Шторм разыгрался до одиннадцати баллов. По чистому совпадению океанская волна окатила меня с головы до ног именно на одиннадцатом этаже палубы, когда я любовался, как вздымаются океанские валы и как лайнер зарылся-таки носом в "девятый вал", похожий на мраморную стену. Переодеваясь к обеду, я уверял друзей, что количество баллов шторма определяется этажом, где тебя достанет холодный душ. Все это не помешало нам поглощать еду в пустующем ресторане с завидным аппетитом... Потерявшим аппетит пассажирам стоимость питания не возвращалась. Зато свой промокший костюм я получил к вечеру - его высушили и выгладили за счет компании!
В Нью-Йорке поражало все. Прежде всего "кирпичи в облаках". Верхние этажи небоскребов исчезали в тумане. Улицы выглядели трехэтажными. Два этажа пересечений магистралей, по третьему мчится "надземка", к счастью, уже электрическая. Но не так давно здесь ходили паровозы - стены окрестных домов все еще покрывала копоть.
Нас пригласили к советскому консулу. Он посоветовал по возможности не отличаться от американцев. Надо вспомнить, что лишь недавно, после избрания президентом Франклина Д.Рузвельта, Америка признала СССР, а газеты по-прежнему упражнялись в измышлениях о советских людях, их обычаях и нашего якобы варварства. Пришлось оставить консулу... свои кепки. Он сложил их стопкой на столе, сказав:
- Кепки здесь носят только рабочие во время работы и обитатели Гарлема.
Также забрал он и наши "красные паспортины", чтобы мы их не потеряли, заверив, что никакие документы нам на международной выставке не понадобятся.

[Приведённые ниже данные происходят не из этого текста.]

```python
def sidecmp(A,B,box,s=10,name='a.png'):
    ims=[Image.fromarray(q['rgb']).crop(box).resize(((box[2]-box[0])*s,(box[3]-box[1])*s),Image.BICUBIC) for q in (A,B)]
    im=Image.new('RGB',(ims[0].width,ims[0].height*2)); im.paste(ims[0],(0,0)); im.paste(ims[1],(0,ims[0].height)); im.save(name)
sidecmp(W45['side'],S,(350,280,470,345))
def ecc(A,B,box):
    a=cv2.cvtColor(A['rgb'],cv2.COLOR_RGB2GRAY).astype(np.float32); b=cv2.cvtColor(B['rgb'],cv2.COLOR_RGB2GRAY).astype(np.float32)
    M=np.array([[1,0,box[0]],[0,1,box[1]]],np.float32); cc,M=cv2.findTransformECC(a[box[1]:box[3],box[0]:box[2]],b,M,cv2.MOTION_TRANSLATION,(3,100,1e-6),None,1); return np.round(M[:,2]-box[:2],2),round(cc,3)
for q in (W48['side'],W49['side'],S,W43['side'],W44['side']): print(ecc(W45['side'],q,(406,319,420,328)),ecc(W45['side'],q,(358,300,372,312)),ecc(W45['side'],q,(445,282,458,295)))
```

Время подготовки к открытию советского павильона оказалось для меня самым горячим. В Америку я ехал под впечатлением замечательной книги Ильфа и Петрова "Одноэтажная Америка", которая развеивала миф о ее многоэтажности (небоскребы стоят лишь в Нью-Йорке, Чикаго и некоторых других крупных центрах), но подтверждала давнее мнение об американской деловитости, практичности и обязательности.
Увы, всякая деловитость и обязательность у американцев исчезала, едва дело касалось "нестандартных работ", требующих инициативы, как у нас говорят, "смекалки русских мастеровых". Именно это и неприсуще славным американским парням, угощавшим друг друга, да и меня заодно, дружескими затрещинами. Выдумка и энтузиазм им чужды.

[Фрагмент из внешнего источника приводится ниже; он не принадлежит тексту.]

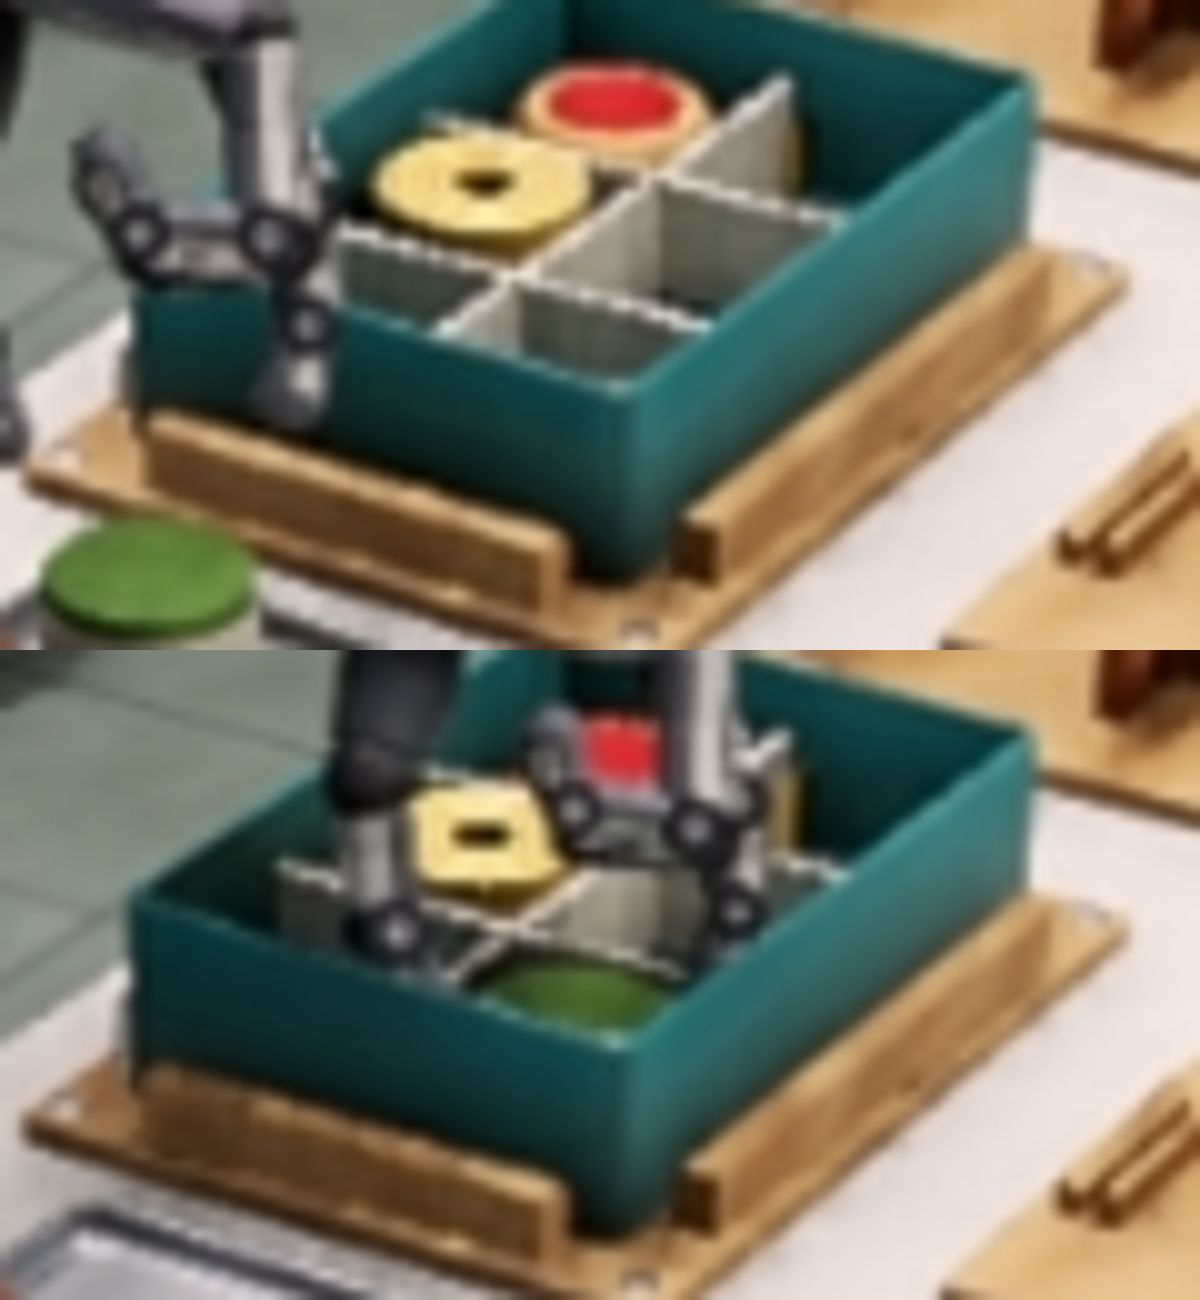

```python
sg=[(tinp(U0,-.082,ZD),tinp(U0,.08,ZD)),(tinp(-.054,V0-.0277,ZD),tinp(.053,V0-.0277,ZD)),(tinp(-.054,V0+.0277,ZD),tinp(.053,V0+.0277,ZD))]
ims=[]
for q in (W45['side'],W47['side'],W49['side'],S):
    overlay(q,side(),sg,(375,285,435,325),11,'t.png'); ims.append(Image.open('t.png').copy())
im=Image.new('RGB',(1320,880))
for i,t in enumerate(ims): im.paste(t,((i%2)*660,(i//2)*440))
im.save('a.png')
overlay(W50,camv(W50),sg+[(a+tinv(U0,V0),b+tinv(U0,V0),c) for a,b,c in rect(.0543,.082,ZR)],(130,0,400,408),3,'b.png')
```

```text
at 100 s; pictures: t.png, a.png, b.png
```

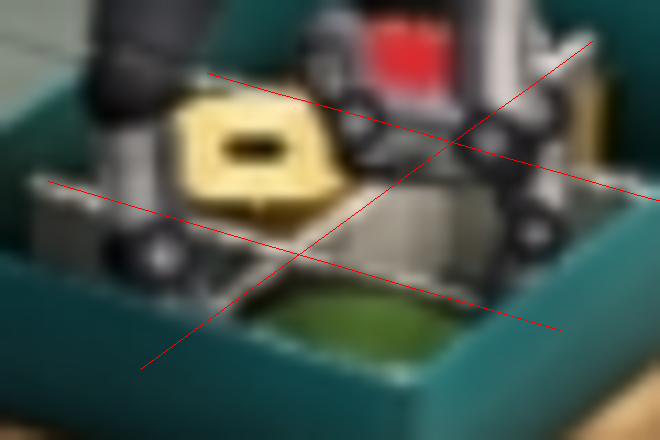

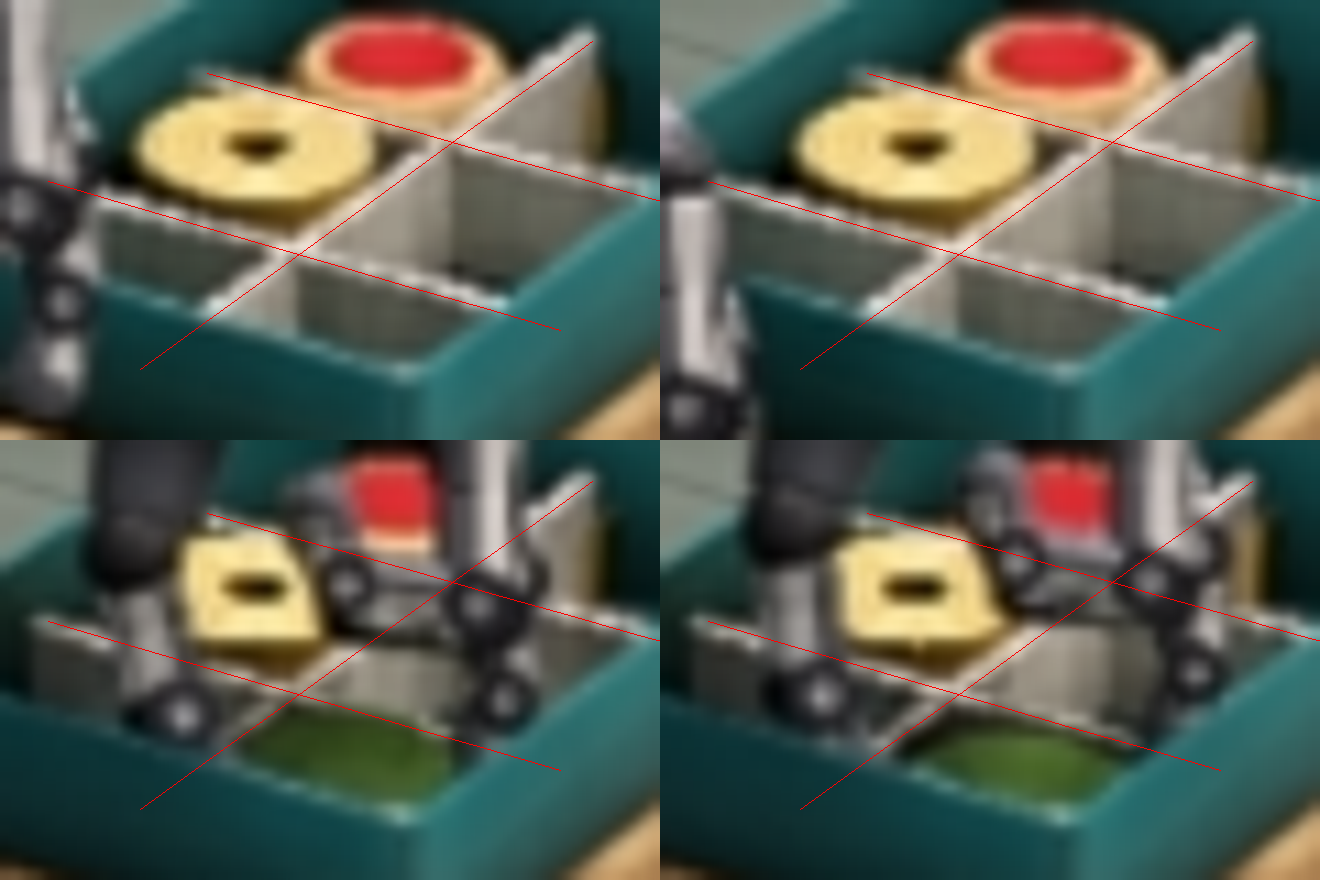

Квартировали мы с художником Вин Винычем (Вениамином Вениаминовичем) у старого чеха, который, прожив здесь четверть века, продолжал называть город Нев-Йорком (как пишется!). Когда мы приветствовали гостей хозяина словами "Добрый вечер", нам отвечали "Вечер добрый" - принимали за чехов. То, что мы русские, обнаруживалось порой самым неожиданным образом. Как-то мы зашли в кафетерий выпить чаю. К столику подошел американец и по-русски попросил разрешения сесть с нами. Мы удивились, как он, не слыша ни одного нашего слова, узнал, что мы из России?